Ich versuche, mich ihm in den Weg zu stellen, aber er schubst mich einfach auf Seite. Ich renne hinter ihm her Richtung Küche und verfluche mich innerlich. Hätte ich doch diese Tür nicht aufgemacht. Ich komme kurz nach Liam in der Küche an, doch sie stehen sich schon gegenüber. Er wie ein Löwe, sie wie seine Beute. Allerdings sieht sie keinesfalls ängstlich aus. Und dann wird es mir klar. Sie wusste es. Sie wusste, er würde sie hier finden und wieder mitnehmen. Ihre einzige Mission war es, mit mir zu sprechen. Und nun steht er wieder vor ihr. Um sie zu holen. Ich rufe mir ihre Worte ins Gedächtnis: Ich möchte so etwas nie wieder erleben. Ohne darüber nachzudenken, haste ich zu ihr und stelle mich zischen sie und Liam. Es wird nichts bringen, dass weiß ich. Aber so setze ich ihm ein Zeichen. Ich stehe nicht auf seiner Seite, sondern auf der von Maeva. Auch wenn ich dafür bestraft werden könnte.

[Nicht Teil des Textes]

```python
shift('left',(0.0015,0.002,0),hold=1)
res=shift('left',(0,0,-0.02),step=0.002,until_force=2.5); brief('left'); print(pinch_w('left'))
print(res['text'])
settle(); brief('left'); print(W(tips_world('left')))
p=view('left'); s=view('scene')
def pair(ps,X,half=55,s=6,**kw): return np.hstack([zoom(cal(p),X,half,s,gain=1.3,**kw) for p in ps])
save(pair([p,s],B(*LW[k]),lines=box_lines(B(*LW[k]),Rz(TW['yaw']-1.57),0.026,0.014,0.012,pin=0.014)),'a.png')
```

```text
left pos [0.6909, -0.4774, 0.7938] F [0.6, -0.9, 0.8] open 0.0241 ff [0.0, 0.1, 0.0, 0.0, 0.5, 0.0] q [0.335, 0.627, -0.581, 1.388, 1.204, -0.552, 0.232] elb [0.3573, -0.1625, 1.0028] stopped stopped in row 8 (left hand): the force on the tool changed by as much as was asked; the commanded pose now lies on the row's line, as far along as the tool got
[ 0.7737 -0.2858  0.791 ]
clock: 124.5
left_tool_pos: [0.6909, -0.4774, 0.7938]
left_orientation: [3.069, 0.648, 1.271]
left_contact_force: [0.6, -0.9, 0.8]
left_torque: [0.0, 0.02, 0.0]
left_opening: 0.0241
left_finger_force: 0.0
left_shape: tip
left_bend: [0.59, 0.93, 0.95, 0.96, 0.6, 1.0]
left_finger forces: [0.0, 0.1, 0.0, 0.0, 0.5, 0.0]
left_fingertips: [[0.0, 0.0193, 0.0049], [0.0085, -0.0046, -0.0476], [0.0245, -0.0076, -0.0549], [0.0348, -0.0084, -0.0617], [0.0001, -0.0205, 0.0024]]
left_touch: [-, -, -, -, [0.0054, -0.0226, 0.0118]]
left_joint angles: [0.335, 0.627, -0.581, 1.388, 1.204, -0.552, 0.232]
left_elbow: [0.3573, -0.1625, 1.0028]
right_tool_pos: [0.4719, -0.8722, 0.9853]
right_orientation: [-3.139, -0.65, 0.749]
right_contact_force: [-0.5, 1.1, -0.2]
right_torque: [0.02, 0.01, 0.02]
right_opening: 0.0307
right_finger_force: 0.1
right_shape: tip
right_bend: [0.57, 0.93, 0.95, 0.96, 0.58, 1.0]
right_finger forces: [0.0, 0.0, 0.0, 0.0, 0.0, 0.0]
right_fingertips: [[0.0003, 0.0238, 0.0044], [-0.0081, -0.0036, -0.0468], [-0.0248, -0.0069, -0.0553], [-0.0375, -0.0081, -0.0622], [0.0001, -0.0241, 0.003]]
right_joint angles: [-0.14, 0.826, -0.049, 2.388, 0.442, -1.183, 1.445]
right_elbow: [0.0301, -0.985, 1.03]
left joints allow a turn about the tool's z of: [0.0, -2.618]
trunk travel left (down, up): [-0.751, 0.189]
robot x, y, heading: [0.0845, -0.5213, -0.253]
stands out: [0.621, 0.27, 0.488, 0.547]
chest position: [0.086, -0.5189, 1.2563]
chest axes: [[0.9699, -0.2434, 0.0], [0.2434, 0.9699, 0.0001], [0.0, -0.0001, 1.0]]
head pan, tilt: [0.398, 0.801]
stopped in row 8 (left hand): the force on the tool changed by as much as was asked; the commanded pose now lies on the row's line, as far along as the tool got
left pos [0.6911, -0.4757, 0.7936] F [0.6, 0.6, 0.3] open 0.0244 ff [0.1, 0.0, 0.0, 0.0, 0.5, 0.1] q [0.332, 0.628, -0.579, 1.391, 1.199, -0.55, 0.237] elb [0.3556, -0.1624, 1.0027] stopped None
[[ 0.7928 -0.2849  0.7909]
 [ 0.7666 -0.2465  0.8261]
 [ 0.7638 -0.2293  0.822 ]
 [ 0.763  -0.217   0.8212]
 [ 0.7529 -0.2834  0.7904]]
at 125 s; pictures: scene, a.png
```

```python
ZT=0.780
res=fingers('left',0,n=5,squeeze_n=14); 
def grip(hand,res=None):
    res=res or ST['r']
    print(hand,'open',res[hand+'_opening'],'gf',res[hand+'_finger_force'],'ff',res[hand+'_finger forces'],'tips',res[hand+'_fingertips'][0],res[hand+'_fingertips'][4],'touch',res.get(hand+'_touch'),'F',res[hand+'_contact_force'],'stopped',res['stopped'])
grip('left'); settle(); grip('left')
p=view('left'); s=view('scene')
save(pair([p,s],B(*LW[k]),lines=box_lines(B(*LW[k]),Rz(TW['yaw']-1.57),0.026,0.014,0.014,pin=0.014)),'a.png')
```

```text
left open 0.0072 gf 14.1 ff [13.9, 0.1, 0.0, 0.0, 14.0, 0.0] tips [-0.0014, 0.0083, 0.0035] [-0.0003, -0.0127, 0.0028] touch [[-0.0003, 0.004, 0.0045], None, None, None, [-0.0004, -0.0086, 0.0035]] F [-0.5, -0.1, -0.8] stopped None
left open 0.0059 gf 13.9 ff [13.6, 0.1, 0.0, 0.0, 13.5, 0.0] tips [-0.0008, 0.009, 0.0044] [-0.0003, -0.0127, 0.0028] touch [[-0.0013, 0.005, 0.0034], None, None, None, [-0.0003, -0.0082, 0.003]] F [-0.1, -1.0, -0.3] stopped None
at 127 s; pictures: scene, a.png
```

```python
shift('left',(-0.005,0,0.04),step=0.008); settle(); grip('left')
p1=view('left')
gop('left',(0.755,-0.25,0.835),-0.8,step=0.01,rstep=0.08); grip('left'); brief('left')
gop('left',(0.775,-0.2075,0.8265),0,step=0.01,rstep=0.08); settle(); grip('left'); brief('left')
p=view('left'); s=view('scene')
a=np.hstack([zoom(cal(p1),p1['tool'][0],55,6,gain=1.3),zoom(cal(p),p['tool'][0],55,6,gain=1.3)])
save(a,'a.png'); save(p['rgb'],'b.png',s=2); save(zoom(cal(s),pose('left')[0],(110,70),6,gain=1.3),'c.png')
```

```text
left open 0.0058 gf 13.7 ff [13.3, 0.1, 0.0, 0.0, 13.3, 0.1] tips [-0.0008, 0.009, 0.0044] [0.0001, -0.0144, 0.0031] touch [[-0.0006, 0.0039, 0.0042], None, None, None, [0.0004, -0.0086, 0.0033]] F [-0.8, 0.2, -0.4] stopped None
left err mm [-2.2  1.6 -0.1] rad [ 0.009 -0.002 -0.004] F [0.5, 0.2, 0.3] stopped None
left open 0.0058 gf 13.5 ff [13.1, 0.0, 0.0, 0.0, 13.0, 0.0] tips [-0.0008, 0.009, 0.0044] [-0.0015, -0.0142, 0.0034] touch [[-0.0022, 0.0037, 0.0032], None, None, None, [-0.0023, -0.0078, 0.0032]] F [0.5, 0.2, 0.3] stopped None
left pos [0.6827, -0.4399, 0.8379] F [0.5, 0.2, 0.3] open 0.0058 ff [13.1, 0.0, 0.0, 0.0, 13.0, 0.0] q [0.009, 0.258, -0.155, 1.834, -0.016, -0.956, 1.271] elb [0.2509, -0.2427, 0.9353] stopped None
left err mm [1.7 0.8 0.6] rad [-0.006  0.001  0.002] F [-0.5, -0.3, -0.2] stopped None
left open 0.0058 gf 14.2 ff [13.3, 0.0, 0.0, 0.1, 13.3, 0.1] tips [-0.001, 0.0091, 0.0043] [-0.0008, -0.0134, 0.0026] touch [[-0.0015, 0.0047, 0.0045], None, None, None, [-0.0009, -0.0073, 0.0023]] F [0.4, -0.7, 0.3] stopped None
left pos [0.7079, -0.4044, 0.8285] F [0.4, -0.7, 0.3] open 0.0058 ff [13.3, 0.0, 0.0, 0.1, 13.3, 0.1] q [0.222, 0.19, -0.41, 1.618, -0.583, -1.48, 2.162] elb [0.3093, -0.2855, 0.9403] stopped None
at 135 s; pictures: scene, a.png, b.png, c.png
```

"Liebes, lass uns gehen. Ich habe nicht vor, mich hier länger aufzuhalten", mit einem hinterlistigen Grinsen auf den Lippen streckt er ihr seine Hand entgegen. "Weißt du, ich habe es geahnt, dass meine Freiheit nur von kurzer Dauer ist", sie zuckt mit den Schultern, "dein Besuch überrascht mich nicht." Auch sie lächelt und steht lässig da, dennoch wirkt sie durch ihre gebrechliche Figur viel schwächer als er. Ich scheine für die zwei nicht mehr zu existieren, sie haben jeweils den anderen fokussiert und warten auf die nächste Bewegung.

"Ich weiß. Du wusstest, ich würde dich hier suchen. Du hättest überall hingehen können und kommst hierher?", Liam lacht kurz auf, "komm schon, ich hätte dich für schlauer gehalten." "Jemand muss der neuen Wächterin ja sagen, dass du ein Arsch bist. Ach stimmt! Sie hat es selber schon gemerkt." Ich kann sehen, wie sehr sie ihn mit diesen Worten trifft. Er knirscht mit den Zähnen und ballt die Fäuste zusammen. Maeva grinst ihm hämisch zu. "Komm. Sofort. Wir gehen", knurrt er ihr zu. "Och komm, gerade wo es anfängt, Spaß zu machen. Aber naja, du warst schon immer ein Spielverderber. " Wäre es nicht schon genug, setzt sie noch ein Sahnehäubchen drauf: "Gut, dass Lucas anders ist. Er verträgt Spaß" Das reicht ihm. Schon steht er neben ihr, packt sie am Arm und zieht sie mit sich. Erschrocken stolpert sie mit. Sie wirft mir einen Blick zu, verängstigt und ich erkenne ihr wahres Gesicht hinter der aufgebauten Fassade. Sie hat Todesangst.

"Stopp!", rufe ich, ohne nachzudenken, "bitte Liam, lass sie gehen." Er dreht sich zu mir herum und ich sehe etwas in seinen Augen abblitzen. Mitgefühl. Trauer. Angst. Und zum ersten Mal erkenne ich ihn wieder. Er hat Angst. Angst vor dem, was passiert, wenn er Maeva nicht findet, er sie nicht zurückbringt. Und ich sehe, wie er aus diesem Grund den Kopf schüttelt und eine stumme Entschuldigung mit seinem Mund formt. Dann geht er, verlässt das Haus, zusammen mit ihr. Ich höre noch ihr gedämpftes Schluchzen, da fällt die Tür ins Schloss. Sie muss zurück. Zurück an den Ort, an den sie nie zurückwollte.

Auf der einen Seite hasse ich ihn, doch auf der anderen habe ich Mitgefühl. Mit Liam. Er kann gut sein. Er möchte gut sein. Letzteres hoffe ich zumindest. Ich habe eine Mission. Ich muss Maeva retten. Und Liam muss mir dabei helfen.